Long before Mr Lawson’s resignation, therefore, a number of disintegrating tensions had developed within Thatcherism – and their development was unavoidable. The society of thrift and saving necessarily became the society of almost negative saving and infinite credit. The society of monetary rigour necessarily became the most monetarily profligate in Europe. The society of enterprise and dash necessarily became the society of the no-risk investment and the privatised monopoly. The government which was to transform British manufacturing necessarily came close to killing it. The land where the weight of the state was to be lifted from the shoulders of its oppressed citizens necessarily became the land where the state now weighs even more heavily. And the government whose ambition it was to restore the grandeur of Britain has necessarily exposed its weaknesses. Ends work against means: the failure of the economy to continue at the levels of 1987 and 1988 meant the failure of the only means likely to make the end acceptable. But the end – the ‘defeat of socialism’ by the engineering of a docile antisocialist electorate – is simply incompatible with a productive capitalist economy. Without that, no end at all. The last two years of the present government have been marked by the use of increasingly desperate short-term measures to pursue fundamentally opposed long-term objectives.

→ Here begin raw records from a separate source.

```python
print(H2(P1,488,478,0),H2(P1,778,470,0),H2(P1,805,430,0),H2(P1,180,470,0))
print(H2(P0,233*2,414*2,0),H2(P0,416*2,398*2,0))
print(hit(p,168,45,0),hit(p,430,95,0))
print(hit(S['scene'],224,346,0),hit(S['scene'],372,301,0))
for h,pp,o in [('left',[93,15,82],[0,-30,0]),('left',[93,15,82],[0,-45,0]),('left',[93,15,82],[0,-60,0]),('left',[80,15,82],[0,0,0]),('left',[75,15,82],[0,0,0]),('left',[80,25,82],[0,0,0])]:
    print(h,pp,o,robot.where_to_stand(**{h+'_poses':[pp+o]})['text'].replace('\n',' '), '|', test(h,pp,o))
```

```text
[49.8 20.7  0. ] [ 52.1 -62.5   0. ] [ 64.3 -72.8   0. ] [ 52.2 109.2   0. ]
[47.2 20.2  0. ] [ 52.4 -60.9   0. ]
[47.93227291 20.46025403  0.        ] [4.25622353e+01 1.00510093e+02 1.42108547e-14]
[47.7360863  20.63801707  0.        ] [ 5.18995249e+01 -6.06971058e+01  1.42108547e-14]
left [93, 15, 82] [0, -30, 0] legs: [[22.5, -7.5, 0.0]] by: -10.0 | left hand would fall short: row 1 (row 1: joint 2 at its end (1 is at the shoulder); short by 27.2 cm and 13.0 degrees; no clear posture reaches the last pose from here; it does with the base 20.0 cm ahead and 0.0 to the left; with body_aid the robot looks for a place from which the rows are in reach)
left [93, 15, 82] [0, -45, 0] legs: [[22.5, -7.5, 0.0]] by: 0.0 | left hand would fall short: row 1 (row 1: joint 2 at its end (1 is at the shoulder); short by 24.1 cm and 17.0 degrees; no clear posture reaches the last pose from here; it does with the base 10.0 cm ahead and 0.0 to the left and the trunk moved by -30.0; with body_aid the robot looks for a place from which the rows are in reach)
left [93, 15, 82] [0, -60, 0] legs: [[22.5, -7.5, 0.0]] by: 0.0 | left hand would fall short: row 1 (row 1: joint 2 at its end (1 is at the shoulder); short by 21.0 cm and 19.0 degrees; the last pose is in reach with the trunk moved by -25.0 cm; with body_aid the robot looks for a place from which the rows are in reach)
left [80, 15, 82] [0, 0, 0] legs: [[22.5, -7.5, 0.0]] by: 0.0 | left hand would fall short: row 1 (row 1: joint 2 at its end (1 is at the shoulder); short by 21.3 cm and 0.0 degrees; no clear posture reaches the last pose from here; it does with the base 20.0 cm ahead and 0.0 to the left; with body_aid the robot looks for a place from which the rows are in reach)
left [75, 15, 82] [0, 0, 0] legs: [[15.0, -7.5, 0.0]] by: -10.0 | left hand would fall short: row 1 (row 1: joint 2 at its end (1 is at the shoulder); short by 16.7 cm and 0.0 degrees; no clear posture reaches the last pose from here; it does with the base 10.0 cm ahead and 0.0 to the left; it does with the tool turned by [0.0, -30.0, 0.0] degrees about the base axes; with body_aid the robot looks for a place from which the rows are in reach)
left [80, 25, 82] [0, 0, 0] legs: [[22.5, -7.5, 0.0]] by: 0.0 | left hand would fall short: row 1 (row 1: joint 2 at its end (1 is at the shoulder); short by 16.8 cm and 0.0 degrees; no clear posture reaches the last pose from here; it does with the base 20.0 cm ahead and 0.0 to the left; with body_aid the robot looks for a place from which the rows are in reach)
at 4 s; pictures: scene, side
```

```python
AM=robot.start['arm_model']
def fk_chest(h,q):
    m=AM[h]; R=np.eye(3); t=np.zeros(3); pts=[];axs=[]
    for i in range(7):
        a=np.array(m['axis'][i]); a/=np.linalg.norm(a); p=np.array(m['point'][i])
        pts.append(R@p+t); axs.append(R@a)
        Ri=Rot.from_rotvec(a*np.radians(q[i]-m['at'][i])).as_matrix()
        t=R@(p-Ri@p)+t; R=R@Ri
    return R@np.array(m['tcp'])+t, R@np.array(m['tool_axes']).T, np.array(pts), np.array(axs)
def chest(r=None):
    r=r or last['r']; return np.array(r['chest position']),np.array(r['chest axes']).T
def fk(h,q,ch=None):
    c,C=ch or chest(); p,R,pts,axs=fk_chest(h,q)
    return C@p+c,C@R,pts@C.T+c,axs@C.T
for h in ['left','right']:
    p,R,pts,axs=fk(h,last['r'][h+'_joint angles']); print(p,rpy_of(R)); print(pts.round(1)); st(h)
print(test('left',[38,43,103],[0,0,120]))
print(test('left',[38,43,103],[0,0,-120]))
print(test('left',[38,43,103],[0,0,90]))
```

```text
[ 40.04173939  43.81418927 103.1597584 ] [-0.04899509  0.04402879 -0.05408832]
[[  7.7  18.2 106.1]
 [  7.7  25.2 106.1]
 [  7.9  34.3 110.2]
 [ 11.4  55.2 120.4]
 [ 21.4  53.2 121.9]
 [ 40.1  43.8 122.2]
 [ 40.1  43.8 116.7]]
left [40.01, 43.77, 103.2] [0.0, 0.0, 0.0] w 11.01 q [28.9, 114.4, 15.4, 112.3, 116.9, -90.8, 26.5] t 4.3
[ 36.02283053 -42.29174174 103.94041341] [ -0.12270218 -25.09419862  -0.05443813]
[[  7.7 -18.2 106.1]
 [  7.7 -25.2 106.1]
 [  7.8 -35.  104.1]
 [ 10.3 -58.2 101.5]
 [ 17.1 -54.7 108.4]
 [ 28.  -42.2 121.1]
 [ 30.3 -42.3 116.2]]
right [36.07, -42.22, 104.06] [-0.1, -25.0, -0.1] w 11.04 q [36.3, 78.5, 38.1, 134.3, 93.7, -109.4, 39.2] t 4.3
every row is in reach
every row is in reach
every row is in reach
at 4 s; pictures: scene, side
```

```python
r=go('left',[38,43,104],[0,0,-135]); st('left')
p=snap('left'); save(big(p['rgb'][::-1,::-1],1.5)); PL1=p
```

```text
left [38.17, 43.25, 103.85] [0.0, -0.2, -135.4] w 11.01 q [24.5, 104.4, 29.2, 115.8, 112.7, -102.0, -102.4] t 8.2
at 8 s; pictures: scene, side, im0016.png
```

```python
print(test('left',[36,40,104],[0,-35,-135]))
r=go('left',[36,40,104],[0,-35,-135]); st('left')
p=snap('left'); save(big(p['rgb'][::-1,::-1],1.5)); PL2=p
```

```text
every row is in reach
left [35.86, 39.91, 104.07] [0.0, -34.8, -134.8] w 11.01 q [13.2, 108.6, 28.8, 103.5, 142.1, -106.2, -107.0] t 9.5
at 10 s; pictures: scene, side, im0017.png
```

It was precisely these tensions which were responsible for Mr Lawson’s resignation. In the past he and the Prime Minister have clearly quarrelled over tax relief for mortgage-interest payments: she for political reasons wishing to maximise it, he for economic reasons to minimise it. They seem also to have differed over the Poll Tax. It is said that he was the only minister to oppose it, and did so because of its likely political unpopularity. That may be true, but the political argument for the Poll Tax is the only plausible one. Its aim is, by creating ‘ratepayers’ out of people who had hitherto paid no rates at all, to make the new ratepayers as resentful of local councils as ratepayers are supposed to be today: to transform them thus into Conservative voters. The Poll Tax is designed to undermine the Labour Party in local government and to establish the Conservative Party in those local authorities where the Labour Party has a virtual monopoly of representation. Far from being a whimsical deviation from the true purpose of the Government, the Poll Tax is the true purpose of the Government.

The EMS affair is a direct result also of such tensions. Mr Lawson, no doubt for a mixture of reasons, concluded that we should enter it. Mrs Thatcher is more or less opposed. But, despite her opposition, it is clear that she has no real alternative policy, and we should not be surprised by this. Her world is interpreted via crude conventional wisdoms and varieties of folklore. When problems cannot be so interpreted Mrs Thatcher has been all at sea. The arguments over the EMS, however, cannot be reduced to wise sayings. Neither alternative will bring obvious short-term benefit to the Government and both may do it harm. Furthermore, all her attempts to treat the argument in the way she has so often treated other arguments – as she did at Bruges last year – have done her no good. The consequence is not so much hostility to the EMS as political paralysis. There is, thus, an air of permanent provisionality about the present government of which Mr Lawson has been partly the victim.

There has been no ‘revolution’, we may conclude. There have been changes and not all of them bad; in some cases, though, the damage wrought is probably irreparable. A second conclusion is that Thatcherism, despite its ‘structural’ predicaments, will not go away. The well-tried means of electoral debauchery are still at hand and the Conservatives are as ready to manipulate them as anyone. Many people have an interest in perpetuating the present regime if for no other reason than that it is not easy to unhitch one‘s wagon from a falling star without getting burned. A third conclusion is that the inhabitants of the real world have shown themselves unable to judge what constitutes reality. Businessmen, editors, politicians, city gents have all looked the evidence squarely in the face and unflinchingly turned away.